A new Wall Street Journal poll of prominent economists revised their collective GDP growth estimate for the year from 2.7% to 2.2%. To some extent the worry about a slowdown is based on the current price of the dollar. Another factor is a slowdown of economies overseas. Yet another is that consumer spending will be hog-tied by rising gasoline prices and mediocre job creation. As experts ratchet down expectations, more and more of them have stepped toward zero growth for U.S. gross domestic product this year.

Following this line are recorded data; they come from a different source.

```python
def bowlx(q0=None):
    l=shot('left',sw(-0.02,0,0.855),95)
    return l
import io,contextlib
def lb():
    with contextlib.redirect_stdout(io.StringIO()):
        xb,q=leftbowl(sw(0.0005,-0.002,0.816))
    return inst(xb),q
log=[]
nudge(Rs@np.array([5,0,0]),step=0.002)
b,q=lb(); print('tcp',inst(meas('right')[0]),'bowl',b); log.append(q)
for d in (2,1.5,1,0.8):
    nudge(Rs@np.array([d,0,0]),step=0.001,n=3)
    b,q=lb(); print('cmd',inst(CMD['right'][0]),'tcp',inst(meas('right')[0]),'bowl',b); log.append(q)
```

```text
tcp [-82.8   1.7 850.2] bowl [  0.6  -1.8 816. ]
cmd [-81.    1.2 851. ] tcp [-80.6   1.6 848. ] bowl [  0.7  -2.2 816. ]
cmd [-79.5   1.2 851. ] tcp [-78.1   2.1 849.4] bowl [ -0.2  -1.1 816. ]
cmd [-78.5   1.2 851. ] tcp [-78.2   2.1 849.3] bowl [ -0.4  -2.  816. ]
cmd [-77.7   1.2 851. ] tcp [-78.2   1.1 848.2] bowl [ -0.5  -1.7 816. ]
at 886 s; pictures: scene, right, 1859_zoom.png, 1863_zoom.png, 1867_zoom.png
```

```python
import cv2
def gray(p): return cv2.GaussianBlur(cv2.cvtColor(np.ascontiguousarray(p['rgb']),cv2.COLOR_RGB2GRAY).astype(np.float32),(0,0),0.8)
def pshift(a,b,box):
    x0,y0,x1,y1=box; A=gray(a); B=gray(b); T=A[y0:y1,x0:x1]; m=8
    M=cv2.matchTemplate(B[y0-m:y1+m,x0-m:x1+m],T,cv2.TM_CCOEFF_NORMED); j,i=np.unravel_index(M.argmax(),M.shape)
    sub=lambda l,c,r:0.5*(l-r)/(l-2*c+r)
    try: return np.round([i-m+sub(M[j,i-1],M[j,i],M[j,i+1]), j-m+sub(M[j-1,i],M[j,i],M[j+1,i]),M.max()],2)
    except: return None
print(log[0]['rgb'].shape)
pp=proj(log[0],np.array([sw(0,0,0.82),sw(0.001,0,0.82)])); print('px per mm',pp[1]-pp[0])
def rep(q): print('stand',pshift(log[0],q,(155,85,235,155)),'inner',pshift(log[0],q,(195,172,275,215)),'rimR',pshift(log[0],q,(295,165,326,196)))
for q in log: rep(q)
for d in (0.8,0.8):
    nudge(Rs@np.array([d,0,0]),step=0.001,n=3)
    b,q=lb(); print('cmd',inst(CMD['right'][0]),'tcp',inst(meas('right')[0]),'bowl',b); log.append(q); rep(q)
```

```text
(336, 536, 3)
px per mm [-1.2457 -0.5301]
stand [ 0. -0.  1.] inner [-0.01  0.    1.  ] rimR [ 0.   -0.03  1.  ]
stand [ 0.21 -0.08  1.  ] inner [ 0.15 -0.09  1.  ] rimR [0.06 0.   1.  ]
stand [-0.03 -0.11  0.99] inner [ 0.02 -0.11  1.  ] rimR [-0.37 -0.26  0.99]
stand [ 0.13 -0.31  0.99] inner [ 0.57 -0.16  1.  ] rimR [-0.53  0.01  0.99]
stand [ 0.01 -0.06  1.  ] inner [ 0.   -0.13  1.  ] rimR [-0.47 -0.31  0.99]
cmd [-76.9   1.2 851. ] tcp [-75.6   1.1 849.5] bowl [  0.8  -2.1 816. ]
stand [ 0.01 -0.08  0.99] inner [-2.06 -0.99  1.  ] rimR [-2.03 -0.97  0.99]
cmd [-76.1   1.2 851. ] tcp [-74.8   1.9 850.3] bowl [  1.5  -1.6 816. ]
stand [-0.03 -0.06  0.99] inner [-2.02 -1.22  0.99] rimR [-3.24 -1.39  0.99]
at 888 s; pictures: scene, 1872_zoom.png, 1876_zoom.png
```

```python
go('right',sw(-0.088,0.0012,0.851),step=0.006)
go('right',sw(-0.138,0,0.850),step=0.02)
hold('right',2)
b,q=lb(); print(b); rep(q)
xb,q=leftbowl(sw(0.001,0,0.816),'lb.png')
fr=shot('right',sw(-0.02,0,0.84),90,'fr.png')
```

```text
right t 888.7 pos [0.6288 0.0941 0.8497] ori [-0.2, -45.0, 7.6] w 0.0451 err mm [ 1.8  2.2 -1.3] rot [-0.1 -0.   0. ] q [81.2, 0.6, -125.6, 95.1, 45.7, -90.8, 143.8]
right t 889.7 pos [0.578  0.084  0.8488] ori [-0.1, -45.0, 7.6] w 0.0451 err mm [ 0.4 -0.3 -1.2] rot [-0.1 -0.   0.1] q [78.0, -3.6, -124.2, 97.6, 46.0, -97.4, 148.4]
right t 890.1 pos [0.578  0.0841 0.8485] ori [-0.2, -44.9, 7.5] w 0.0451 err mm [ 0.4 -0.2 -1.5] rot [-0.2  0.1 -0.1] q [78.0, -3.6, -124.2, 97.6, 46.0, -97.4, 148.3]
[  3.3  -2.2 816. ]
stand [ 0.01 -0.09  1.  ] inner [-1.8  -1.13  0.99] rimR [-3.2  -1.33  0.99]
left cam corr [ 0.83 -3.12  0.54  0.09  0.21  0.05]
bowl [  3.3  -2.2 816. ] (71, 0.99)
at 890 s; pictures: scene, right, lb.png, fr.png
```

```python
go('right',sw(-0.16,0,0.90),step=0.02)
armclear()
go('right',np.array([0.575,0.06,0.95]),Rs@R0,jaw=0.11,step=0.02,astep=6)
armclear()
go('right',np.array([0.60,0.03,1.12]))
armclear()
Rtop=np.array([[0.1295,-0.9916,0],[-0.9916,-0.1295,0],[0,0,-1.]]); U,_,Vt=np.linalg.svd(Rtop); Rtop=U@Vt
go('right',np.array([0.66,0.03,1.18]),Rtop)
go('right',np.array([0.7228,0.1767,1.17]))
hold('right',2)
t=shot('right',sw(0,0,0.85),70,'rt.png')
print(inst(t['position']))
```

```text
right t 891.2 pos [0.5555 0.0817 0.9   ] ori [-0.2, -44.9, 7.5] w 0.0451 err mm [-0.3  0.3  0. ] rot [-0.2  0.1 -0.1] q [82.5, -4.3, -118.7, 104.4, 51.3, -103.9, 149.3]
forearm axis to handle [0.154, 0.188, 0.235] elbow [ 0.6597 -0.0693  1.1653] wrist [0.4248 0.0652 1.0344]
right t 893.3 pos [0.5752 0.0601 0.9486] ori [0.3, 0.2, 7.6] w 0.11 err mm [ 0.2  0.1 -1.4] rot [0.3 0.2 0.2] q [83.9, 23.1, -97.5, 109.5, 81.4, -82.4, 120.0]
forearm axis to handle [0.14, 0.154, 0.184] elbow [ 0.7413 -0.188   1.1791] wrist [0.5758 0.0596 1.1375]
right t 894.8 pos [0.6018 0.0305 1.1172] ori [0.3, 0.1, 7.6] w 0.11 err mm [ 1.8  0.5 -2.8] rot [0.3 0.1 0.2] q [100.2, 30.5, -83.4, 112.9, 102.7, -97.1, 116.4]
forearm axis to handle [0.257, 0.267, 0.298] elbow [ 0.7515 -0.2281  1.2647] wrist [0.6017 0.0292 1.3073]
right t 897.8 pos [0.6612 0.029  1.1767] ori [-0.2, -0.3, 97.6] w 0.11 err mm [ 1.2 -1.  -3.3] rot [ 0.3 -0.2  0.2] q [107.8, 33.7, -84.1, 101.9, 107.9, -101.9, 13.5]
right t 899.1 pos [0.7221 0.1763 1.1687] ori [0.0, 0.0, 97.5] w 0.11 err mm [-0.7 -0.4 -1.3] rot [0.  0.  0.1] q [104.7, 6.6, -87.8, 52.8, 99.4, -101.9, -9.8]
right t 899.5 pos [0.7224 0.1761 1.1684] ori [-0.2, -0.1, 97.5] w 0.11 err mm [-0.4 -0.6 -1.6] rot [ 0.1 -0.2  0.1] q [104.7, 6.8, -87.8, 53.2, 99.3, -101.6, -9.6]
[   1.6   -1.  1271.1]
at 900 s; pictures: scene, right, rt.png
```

The world of economists was shaken recently as the Atlanta Federal Reserve moved its forecast for this year to zero GDP growth. Some analysts believe that if the Fed raises rates, recent growth in business world, among consumers, in the stock market and in the housing market will deteriorate. At what point will consumers pull back if they see the value of their retirement funds drop, or they believe that the housing market may dip again, even if it does not match the catastrophe of 2006 through 2010?
Some economists have made dire warnings recently, Business Insider reported:
HSBC chief economist Stephen King warned in a note to investors that unlike the 2008 recession, there is a lack of “policy ammunition” to jump start the economy out of a downturn.
Whereas previous recoveries have enabled monetary and fiscal policymakers to replenish their ammunition, this recovery — both in the US and elsewhere — has been distinguished by a persistent munitions shortage. This is a major problem. In all recessions since the 1970s, the US Fed funds rate has fallen by a minimum of 5 percentage points. That kind of traditional stimulus is now completely ruled out.
To use a favored phrase, central banks have “run out of ammunition.” To salvage a troubled economy, they would need to give money away.
The most probable argument about as sharp slowing of GDP growth is that trade partners and U.S. companies that do much of their business overseas cannot weather a stagnant economy, a similar condition and a drop in GDP growth in China to 5% — the combination would be overwhelming. The American consumer cannot carry GDP on its shoulders forever.
If the consumer is two-thirds of gross domestic product, then a slide in confidence, married to years of stagnant income, eventually will take a toll.